The Most Beautiful Service of My Life

Source: “Everyday Saints and Other Stories,” by Archimandrite Tikhon (Shevkunov), translated by Julian Henry Lowefield, Pokrov Publications (2012), pp. 217-221.

   

Crimes Against Orthodoxy by the Coomunist Soviet Regime

During Soviet times there perhaps was no more horrific symbol of the devastation of the Russian Orthodox Church by Communist rule than the Diveyevo Monastery.

The monastery had been founded by St. Seraphim of Sarov, yet it had been turned into a frightful ruin. The gutted remains of what was left towered over the pathetic Soviet “regional center” into which the once glorious and flourishing town of Diveyevo had been transformed. The authorities did not bother destroying the monastery completely. Instead they deliberately left the ruins standing there as a memorial of their triumph, as a trophy of their perpetual enslavement of the Church. By the holy gates of the monastery, they put up a monument to the leader of the Revolution—Lenin—whose arm was raised to the sky in mocking greeting of anyone who came to the devastated monastery.

Everything about the scene said convincingly that there would never be any return to the past. The prophecies of St. Seraphim about the grand destiny of Diveyevo Monastery, which had been so beloved in all of Russian Orthodoxy, seemed to have been forever profaned and destroyed.

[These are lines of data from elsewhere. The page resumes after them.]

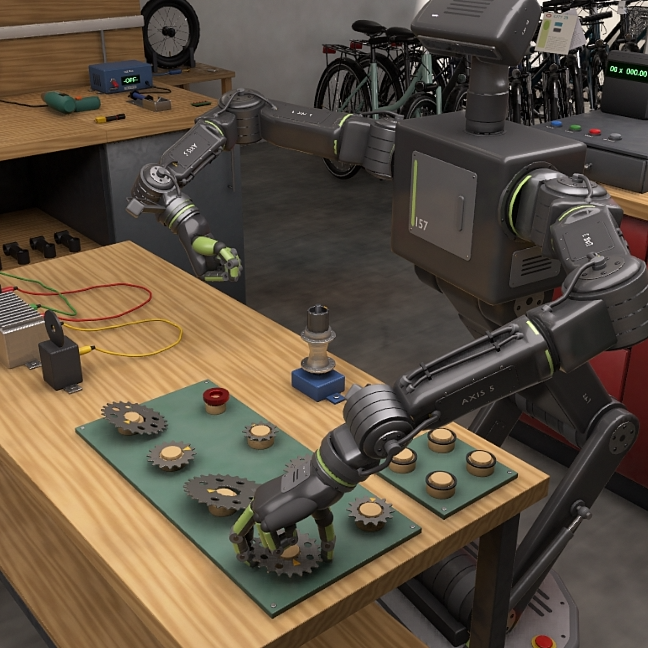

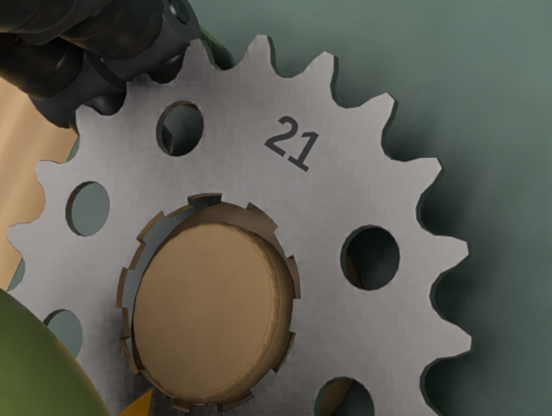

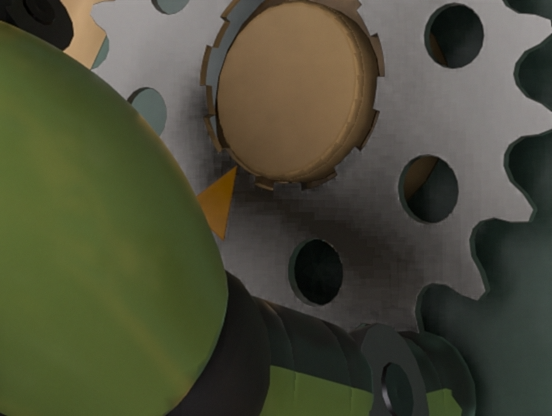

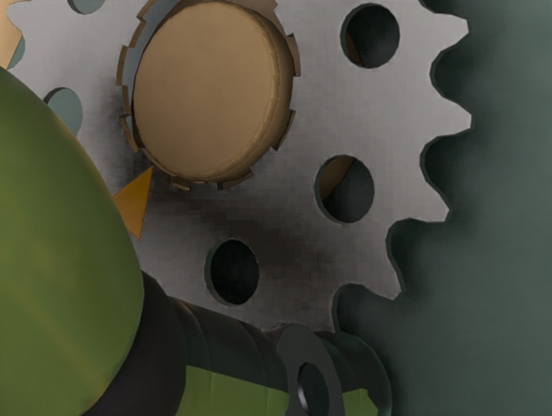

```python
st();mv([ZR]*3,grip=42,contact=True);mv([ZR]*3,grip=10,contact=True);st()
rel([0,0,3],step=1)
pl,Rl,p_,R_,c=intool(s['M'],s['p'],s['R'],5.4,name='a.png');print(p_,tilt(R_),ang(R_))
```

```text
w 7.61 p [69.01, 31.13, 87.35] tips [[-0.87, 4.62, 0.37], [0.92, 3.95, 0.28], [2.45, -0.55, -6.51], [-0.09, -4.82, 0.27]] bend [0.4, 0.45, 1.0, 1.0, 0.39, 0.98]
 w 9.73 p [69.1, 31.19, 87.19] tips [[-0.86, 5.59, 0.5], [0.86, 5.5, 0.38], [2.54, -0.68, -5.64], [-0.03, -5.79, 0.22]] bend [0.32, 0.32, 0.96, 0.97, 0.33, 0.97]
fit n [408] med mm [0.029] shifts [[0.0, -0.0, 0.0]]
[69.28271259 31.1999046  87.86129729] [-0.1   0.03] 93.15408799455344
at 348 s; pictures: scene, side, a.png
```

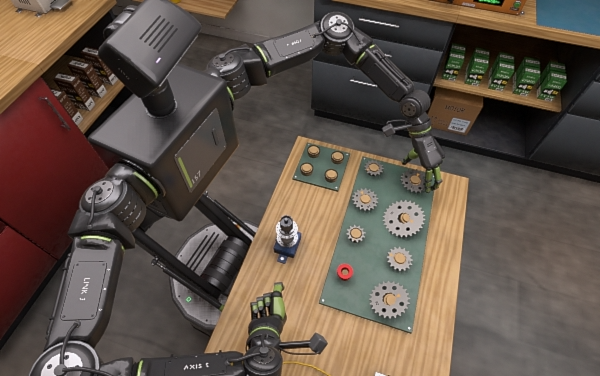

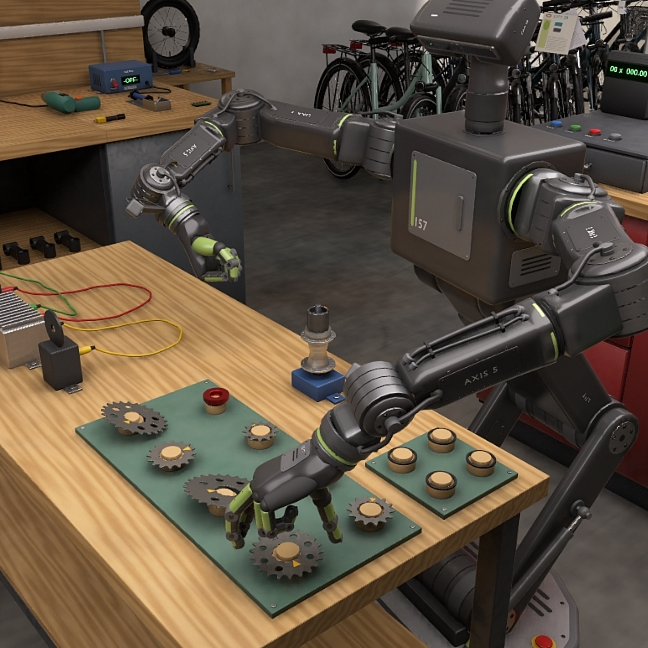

Nowhere in Diveyevo, neither within the town, not in its surroundings, was there a single working church, not even the memory of a church—all had been utterly destroyed. And in the once renowned Monastery of Sarov, and in the towns around it, instead of a holy site, now one of the most top-secret and heavily guarded constructions of the Soviet Union was housed instead—a project known as Arzamas-16. Here nuclear weapons were made.

If any priests ever made a secret pilgrimage to Diveyevo, they carefully hid their intentions, always dressing in secular clothes. It was to no avail. The secret police would somehow find them out anyway. In the year when I first visited the devastated monastery, two monks who came to pray and express their reverence for the holy relics of Diveyevo were arrested, cruelly beaten by the police, and then kept imprisoned for over fifteen days in a jail cell, sleeping on a frozen floor.

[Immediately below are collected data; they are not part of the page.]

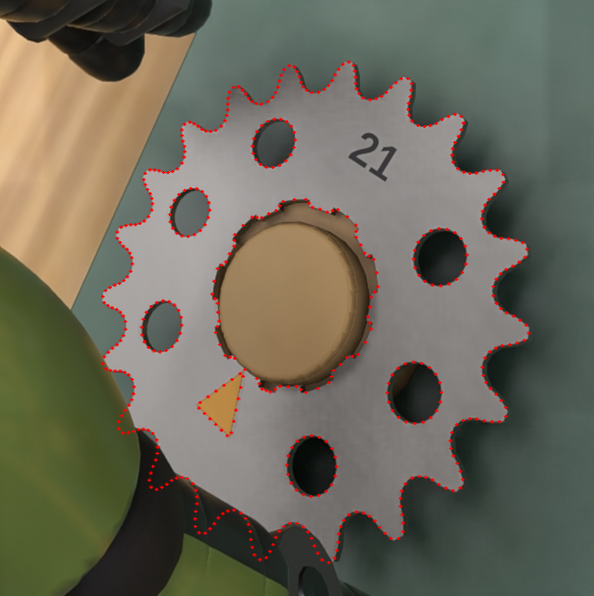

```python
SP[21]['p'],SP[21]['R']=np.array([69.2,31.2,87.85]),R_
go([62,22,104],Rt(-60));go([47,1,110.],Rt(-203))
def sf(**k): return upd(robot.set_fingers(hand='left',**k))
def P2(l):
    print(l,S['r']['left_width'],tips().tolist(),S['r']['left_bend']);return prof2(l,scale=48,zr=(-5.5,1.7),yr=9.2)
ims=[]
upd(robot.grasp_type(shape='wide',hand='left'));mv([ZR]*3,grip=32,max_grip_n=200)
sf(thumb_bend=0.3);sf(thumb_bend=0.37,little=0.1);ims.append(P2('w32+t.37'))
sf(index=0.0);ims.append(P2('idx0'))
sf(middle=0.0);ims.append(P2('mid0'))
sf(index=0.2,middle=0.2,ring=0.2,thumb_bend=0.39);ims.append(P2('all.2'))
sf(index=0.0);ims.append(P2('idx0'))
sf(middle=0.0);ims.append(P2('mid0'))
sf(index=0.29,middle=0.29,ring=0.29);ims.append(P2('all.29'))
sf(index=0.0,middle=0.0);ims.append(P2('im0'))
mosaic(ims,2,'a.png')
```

That winter, Archimandrite Boniface, a wonderful and extremely kind monk from the famous Holy Trinity Monastery, asked me to accompany him on a trip to Diveyevo. According to our ecclesiastical rules, a priest who sets out on a journey with the Sacred Gifts of the Eucharist—the Body and Blood of Christ—must always be accompanied by someone, so as to help defend and protect the great Holy Gifts in the event of any emergency that might arise. And Father Boniface was on his way to Diveyevo in order to give Communion to a few old nuns still living in the area around the monastery—some of the last few still living in our time of the thousand who once inhabited the pre-Revolutionary convent.

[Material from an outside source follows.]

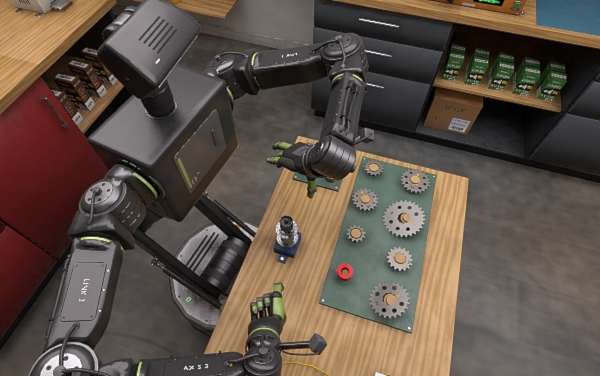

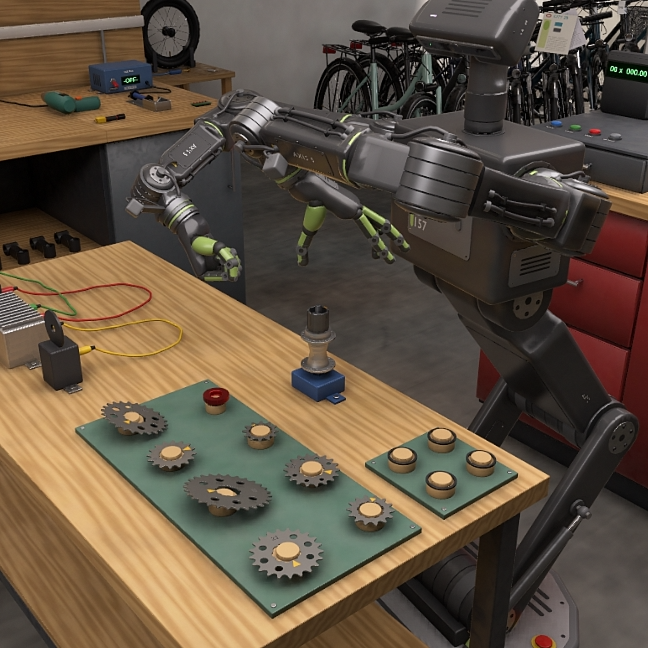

To get there we had to take a train through Nizhny Novgorod, then called Gorky, and next drive by car to Diveyevo. In the train, all night long, Archimandrite Boniface could not sleep. Hung around his neck by a silken cord was a small sacred receptacle for the Holy Gifts. I was sleeping on a neighboring bunk, but from time to time would wake up at the sound of the wheels and see Father Boniface seated at table reading the New Testament in the dim night light of our train wagon.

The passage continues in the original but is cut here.